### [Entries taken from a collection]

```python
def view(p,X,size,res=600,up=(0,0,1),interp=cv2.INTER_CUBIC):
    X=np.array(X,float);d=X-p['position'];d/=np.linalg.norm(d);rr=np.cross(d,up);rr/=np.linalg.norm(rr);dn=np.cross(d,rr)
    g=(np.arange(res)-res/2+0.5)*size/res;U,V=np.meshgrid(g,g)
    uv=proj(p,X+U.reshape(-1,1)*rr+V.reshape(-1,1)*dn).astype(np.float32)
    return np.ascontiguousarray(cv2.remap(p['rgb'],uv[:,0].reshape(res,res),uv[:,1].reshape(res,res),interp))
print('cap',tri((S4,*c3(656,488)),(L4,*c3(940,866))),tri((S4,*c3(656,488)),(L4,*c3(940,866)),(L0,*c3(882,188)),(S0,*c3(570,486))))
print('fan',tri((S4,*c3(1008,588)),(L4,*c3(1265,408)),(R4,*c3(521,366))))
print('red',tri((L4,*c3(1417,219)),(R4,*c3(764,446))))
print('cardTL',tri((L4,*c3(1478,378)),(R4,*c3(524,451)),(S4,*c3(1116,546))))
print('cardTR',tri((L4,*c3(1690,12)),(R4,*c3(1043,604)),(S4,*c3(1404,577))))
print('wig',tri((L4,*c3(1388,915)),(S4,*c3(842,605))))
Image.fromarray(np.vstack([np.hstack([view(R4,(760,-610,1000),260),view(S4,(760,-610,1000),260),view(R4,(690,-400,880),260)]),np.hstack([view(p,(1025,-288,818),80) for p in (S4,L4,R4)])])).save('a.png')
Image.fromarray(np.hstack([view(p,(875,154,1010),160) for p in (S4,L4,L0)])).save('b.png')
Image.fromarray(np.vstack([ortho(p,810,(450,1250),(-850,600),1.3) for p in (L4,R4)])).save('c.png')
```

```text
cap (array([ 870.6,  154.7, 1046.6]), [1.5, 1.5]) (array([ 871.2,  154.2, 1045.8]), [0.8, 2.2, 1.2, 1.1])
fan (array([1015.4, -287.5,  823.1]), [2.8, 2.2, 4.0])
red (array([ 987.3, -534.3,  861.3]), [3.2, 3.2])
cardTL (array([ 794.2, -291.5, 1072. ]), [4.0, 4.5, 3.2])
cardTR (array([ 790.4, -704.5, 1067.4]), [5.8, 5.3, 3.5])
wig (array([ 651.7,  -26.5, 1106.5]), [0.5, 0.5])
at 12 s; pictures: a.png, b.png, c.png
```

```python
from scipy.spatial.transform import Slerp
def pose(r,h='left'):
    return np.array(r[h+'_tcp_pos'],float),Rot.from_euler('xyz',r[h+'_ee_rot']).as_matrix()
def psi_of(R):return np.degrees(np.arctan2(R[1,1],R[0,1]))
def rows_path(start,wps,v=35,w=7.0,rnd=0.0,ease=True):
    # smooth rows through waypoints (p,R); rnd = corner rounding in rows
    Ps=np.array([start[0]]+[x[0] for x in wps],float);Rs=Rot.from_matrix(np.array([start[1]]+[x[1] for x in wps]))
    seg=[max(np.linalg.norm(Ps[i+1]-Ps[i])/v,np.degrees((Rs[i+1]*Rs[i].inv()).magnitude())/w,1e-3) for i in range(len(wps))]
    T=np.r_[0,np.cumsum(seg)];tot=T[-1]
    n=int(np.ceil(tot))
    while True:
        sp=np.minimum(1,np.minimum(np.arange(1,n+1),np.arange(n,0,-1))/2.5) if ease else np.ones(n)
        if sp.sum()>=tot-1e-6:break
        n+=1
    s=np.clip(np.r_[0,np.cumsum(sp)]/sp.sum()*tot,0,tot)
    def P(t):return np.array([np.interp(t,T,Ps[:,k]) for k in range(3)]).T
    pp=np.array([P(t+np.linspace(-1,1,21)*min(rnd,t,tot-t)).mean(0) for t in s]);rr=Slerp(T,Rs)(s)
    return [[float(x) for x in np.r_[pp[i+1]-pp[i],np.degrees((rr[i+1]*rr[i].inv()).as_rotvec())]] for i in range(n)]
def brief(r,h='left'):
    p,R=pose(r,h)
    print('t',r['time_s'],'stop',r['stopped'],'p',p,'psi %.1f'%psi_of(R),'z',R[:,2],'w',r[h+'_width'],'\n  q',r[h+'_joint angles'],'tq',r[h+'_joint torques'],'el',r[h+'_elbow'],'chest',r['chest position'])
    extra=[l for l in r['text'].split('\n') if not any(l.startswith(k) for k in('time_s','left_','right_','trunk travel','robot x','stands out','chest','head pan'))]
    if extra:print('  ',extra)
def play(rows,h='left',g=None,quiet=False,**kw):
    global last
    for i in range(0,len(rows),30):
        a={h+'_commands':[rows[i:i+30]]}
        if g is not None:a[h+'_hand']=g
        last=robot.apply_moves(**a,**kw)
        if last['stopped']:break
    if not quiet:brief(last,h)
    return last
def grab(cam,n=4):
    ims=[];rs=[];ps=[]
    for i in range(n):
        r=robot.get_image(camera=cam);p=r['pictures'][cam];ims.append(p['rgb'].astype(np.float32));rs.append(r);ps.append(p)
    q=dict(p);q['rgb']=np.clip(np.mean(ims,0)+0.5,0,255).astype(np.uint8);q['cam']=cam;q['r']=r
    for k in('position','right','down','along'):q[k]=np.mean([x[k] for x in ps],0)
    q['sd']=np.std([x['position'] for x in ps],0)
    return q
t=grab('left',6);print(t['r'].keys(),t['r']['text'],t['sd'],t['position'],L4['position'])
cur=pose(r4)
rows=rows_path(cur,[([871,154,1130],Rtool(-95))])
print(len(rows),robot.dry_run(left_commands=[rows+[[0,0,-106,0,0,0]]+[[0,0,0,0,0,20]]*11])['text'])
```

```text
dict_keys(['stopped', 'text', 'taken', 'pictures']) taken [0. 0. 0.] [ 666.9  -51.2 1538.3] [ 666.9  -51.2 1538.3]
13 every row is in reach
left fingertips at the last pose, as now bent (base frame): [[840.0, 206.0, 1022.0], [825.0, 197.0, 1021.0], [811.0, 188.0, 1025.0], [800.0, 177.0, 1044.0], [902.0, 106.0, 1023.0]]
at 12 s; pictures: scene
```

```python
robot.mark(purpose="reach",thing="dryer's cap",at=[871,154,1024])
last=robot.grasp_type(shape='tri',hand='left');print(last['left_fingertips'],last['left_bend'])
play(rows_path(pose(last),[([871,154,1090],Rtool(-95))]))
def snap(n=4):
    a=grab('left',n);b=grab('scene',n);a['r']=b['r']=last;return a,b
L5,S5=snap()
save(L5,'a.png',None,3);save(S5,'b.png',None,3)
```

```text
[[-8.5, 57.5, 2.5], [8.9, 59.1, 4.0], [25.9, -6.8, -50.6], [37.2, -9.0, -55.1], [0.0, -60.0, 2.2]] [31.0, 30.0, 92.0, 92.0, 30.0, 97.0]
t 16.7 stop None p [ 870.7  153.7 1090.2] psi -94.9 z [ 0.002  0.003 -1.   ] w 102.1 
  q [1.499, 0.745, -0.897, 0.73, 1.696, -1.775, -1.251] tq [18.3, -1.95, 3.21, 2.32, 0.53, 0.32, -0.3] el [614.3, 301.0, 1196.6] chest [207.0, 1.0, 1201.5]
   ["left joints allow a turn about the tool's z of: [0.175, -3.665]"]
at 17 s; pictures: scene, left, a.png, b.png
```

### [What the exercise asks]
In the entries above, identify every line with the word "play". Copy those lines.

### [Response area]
def play(rows,h='left',g=None,quiet=False,**kw):
play(rows_path(pose(last),[([871,154,1090],Rtool(-95))]))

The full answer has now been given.